It's a mentality that trickles into our music, too. What typically gets to qualify as a gay anthem, and why does it have to involve a pop diva delivering big-budget empowerment? Don't get it twisted, I love Chromatica as much as the rest of you, but this year especially, it feels like we could be pushing deeper into the spectrum of the queer experience. It feels like we could ask for more from the messages we establish as anthemic. Below, we've gathered 20 songs that fit the bill.
Lynks Afrikka - "Str8 Acting"
I’ve been clamoring for an electroclash revival ever since the world decided to collectively forget about CSS, and “Str8 Acting,” the best single by British producer, drag queen and performance artist Lynks Afrikka, hits the spot. A bizarre ode to misandry, “Str8 Acting” lampoons the sleazy idiocy of the straight clubbing scene, providing a wry, bitchy commentary on heterosexual politics. — SD
Masarima - "Freak Like U"
This sizzling cut out of Naples arrives without much by way of context: nobody really knows who Masarima is, and "Freak Like U" is the only release under their name. But on this dance floor, that anonymity only further fuels the elastic disco rush. As Italian as hot sampietrini slicked with Campari, it's the kind of track that instantly transports you to some forgotten fantasy vaguely reminiscent of that dance scene in Call Me By Your Name, if it was cast with gay actors — SM
SOPHIE - "Immaterial"
A lot of queer literature and art speaks to a common desire to exist outside the body, to be entirely free of the physical constraints that, for so many people, represent trauma, anxiety, and harm. Until hearing SOPHIE’s “Immaterial,” I’d never heard a song that so clearly represented not only the struggle of that feeling, but the euphoria of it — the thrill that comes with the idea of completely atomising yourself, reducing your being to nothing more than feeling. “I could be anything I want, any how, any place, any where, anyone, any form, any shape, any way,” SOPHIE’s proxy Cecile Believe sings on the song’s bridge. It’s a radical reinterpretation of a well-worn genre. — SD
Ian Isiah - "N.U.T.S"
"He's a man! He's a woman! That's a disgrace, an abomination!" The opening seconds of Ian Isiah's lead single off AUNTIE instantly pull us into a world that's inherently homophobic and transphobic. Coupled with the backsplash of funky bass, the vitriol is met with warm embrace. It's about trying to find the sweet spot between community and self-identity. "You gotta make some room for people that wanna love you," Isiah reminds us. It's something we all can work on. And who couldn't use a bit more love? — SM
Coco and Clair Clair - "TLG (ft. Kreayshawn)"

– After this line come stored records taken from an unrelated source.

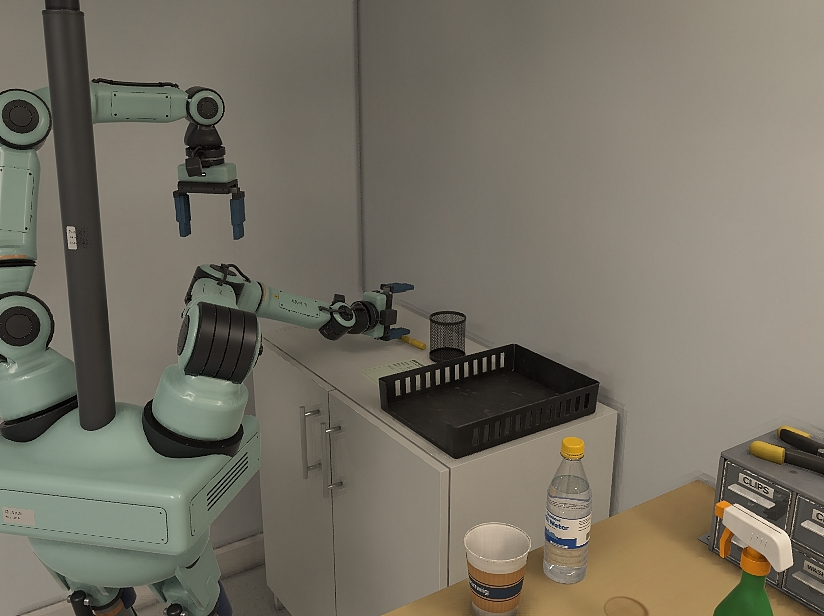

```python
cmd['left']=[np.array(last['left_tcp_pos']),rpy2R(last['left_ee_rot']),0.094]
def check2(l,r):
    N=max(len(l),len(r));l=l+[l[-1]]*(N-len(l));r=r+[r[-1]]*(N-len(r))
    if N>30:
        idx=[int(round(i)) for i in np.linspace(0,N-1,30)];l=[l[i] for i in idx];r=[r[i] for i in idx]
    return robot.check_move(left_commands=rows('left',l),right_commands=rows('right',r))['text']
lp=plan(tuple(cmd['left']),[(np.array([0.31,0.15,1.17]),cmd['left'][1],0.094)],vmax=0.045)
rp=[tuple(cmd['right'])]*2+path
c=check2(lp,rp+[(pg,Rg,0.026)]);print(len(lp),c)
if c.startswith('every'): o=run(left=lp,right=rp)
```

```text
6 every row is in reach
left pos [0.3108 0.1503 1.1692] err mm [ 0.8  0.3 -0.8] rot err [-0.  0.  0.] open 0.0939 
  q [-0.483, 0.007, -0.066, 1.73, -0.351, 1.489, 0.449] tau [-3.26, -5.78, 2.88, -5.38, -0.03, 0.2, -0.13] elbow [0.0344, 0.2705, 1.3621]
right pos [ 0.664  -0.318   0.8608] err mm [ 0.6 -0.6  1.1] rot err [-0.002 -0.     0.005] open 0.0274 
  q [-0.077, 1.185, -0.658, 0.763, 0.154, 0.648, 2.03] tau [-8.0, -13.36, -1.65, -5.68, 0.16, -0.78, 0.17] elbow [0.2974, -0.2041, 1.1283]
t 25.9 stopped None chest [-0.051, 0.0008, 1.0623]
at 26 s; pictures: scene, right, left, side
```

This chintzy club anthem from Atlanta freaks Coco & Clair Clair is surreal and silly, finding the duo tapping Kreayshawn for a Depop-girl take on glamorous club rap. It’s a stilted, strange song, but, like most of Coco & Clair Clair’s music, that’s what makes it fun. — SD
Azealia Banks - "Count Contessa"
I’m a firm believer that history will eventually regard Azealia Banks as one of the most important gay icons of our generation. She consistently gives us so much more than what she's given credit for, and yes, if this was even up for debate, she can say it. Though only recently released on DSPs, "Count Contessa" has worked its way into a cult classic ever since being teased for the long-fabled Fantasea II. It's quintessential A.B., an effortless power flex over an ever-ascending oceanic rush. The reign of the "queen" is over. Make way for the countess. — SM
Gupi and Fraxiom - "Thos Moser"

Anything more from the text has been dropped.